Making the step up academically to college can be a difficult and overwhelming prospect for many students. It’s a lot to take in: The expectations become dramatically higher for the amount of work you are expected to be able to handle, and the volume and complexity of the information you are responsible for thoroughly understanding increases significantly. And for many students, this all happens as you discover how to balance your newfound freedoms and responsibilities as a young adult living all on your own.
The good news is, you do not have to fight this battle blind! There are all kinds of tips and tricks out there from extremely successful students that can go a very long way in helping improve your study skills. Below are four proven tips that can remarkably improve your performance.
Live a healthy lifestyle
Not to sound like your mom or an uptight square, but the impact of living a healthy lifestyle on a person’s ability to perform in any arena, academic or otherwise, is severely understated. It is considerably easier to organize yourself and have the level of energy and motivation necessary to get things done. Plus, just flat-out think (a pretty important component of academic work) what happens when your brain and your body are in good shape. Eating a healthy diet, sticking to a good sleep schedule that gets a minimum of 7–8 hours every night, regularly exercising, and maintaining your emotional and mental health are all fundamental pieces of bringing your A-game. You don’t put unleaded fuel in a Ferrari, right?

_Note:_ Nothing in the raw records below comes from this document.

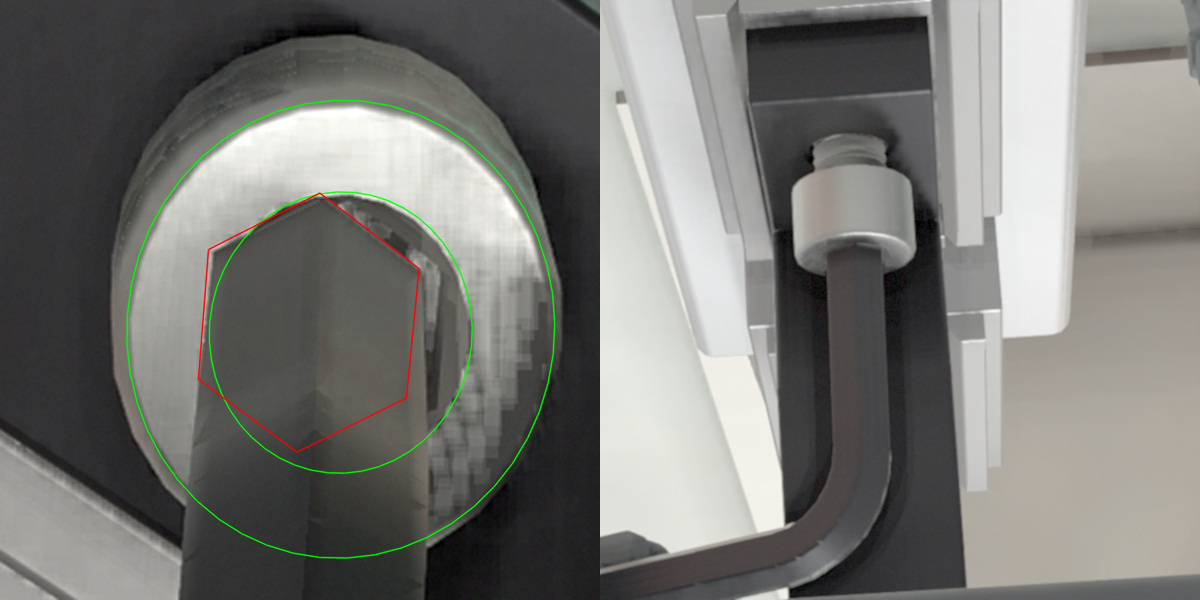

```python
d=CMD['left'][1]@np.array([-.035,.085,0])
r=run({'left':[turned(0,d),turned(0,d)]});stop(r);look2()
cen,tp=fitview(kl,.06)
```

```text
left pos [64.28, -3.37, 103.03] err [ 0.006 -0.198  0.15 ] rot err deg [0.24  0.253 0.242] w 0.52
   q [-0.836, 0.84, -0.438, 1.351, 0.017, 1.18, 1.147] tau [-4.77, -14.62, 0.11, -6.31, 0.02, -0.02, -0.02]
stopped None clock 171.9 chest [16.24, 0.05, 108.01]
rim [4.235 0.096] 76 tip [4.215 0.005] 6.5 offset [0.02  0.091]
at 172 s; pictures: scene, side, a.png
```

Do the work in segments over time
Another more direct way to address working in segments is to stop procrastinating. If tasked with reading a book that’s 200 pages in two weeks, it’s a lot easier to read (and understand) 20 pages a night for 10 nights than it is to try to do all 200 in one night. The same logic is true when trying to comprehend or accomplish any large, complex subject or project. Breaking it up into smaller, more digestible pieces and making use of the time you’re afforded is essential.
Stick to a routine
Speaking of making the best use of your time, one consistent staple in the habit of successful students is adhering to a routine. Structuring your life in an organized fashion and conditioning yourself to repeat certain positive behaviors makes it much easier to be efficient and productive with your time. Setting aside two hours every afternoon Monday through Friday to study, for example, will ensure that you never get too far behind or stretched too thin. Even if you don’t have homework.
Always attend class
Again, this seems like kind of a no-brainer, but you would be surprised (or maybe not) at how many people find themselves struggling to understand the material or effectively study because they didn’t make attending class a priority. Even if you’re a little sleepy or not totally engaged for whatever reason, making yourself attend class forces you to stay on top of everything being discussed and all of the work required.